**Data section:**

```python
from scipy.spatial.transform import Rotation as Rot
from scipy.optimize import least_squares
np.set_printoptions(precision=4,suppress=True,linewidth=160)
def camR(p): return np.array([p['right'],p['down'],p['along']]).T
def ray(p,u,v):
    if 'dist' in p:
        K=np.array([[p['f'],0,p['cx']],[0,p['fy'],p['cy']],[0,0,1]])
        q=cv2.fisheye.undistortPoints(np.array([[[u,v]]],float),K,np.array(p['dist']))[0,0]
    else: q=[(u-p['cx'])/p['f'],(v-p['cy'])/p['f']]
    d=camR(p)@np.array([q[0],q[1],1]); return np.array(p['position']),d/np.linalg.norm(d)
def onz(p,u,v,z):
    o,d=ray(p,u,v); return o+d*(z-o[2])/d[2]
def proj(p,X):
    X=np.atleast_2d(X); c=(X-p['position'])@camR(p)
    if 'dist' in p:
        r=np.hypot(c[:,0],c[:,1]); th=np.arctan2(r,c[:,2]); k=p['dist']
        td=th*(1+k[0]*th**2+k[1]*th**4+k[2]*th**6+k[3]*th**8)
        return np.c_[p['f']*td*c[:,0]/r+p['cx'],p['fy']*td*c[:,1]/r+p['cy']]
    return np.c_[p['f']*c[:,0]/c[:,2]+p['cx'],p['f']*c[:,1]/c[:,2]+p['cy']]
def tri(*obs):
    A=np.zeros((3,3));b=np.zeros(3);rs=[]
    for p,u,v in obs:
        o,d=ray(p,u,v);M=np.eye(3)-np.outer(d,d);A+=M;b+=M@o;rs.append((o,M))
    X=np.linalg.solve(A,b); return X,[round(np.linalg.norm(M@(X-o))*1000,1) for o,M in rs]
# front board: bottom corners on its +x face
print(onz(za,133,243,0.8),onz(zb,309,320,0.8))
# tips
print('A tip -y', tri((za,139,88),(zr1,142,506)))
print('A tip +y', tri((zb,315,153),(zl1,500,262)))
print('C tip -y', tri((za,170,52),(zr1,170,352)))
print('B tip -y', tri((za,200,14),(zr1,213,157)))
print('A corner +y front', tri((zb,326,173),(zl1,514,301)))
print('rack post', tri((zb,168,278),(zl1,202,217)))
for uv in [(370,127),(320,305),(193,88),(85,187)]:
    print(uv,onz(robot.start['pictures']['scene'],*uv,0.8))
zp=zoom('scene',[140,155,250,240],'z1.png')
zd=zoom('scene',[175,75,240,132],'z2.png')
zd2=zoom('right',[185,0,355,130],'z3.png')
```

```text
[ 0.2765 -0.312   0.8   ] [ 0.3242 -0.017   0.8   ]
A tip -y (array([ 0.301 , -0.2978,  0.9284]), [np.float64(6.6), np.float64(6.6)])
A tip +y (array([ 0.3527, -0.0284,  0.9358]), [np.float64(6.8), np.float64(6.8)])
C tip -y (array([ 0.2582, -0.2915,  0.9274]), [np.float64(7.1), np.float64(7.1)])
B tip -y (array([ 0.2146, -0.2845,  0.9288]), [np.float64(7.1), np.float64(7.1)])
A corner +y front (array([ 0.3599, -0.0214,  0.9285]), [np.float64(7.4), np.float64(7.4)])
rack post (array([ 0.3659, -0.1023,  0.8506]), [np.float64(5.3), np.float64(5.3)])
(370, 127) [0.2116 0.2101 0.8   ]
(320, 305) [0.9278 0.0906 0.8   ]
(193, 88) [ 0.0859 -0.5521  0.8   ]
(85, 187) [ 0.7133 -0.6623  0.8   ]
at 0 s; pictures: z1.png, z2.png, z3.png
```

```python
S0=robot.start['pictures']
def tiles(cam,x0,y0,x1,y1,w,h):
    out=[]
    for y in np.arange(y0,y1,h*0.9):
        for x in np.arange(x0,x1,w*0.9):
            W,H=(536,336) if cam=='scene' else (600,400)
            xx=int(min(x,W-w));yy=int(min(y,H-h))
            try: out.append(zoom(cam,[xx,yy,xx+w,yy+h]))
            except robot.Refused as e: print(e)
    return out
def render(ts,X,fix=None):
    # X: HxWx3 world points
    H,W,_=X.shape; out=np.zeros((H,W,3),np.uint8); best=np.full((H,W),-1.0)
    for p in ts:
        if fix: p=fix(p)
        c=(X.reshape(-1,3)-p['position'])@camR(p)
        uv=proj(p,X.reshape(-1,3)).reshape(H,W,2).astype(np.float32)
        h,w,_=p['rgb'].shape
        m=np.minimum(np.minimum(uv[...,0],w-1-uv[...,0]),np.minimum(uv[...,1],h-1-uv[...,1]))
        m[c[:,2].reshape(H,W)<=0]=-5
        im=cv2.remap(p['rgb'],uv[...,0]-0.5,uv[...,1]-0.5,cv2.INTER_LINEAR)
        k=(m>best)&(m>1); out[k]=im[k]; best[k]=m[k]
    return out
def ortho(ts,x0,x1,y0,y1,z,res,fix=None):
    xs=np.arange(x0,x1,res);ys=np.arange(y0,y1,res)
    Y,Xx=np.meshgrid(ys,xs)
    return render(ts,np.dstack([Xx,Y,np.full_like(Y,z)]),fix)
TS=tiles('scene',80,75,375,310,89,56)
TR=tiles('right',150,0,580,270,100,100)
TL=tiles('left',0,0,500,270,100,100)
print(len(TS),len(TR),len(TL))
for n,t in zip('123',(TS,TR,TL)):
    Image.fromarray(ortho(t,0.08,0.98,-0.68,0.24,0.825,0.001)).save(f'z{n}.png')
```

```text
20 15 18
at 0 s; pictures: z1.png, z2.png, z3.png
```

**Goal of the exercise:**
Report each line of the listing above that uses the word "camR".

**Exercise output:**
def camR(p): return np.array([p['right'],p['down'],p['along']]).T
    d=camR(p)@np.array([q[0],q[1],1]); return np.array(p['position']),d/np.linalg.norm(d)
    X=np.atleast_2d(X); c=(X-p['position'])@camR(p)
        c=(X.reshape(-1,3)-p['position'])@camR(p)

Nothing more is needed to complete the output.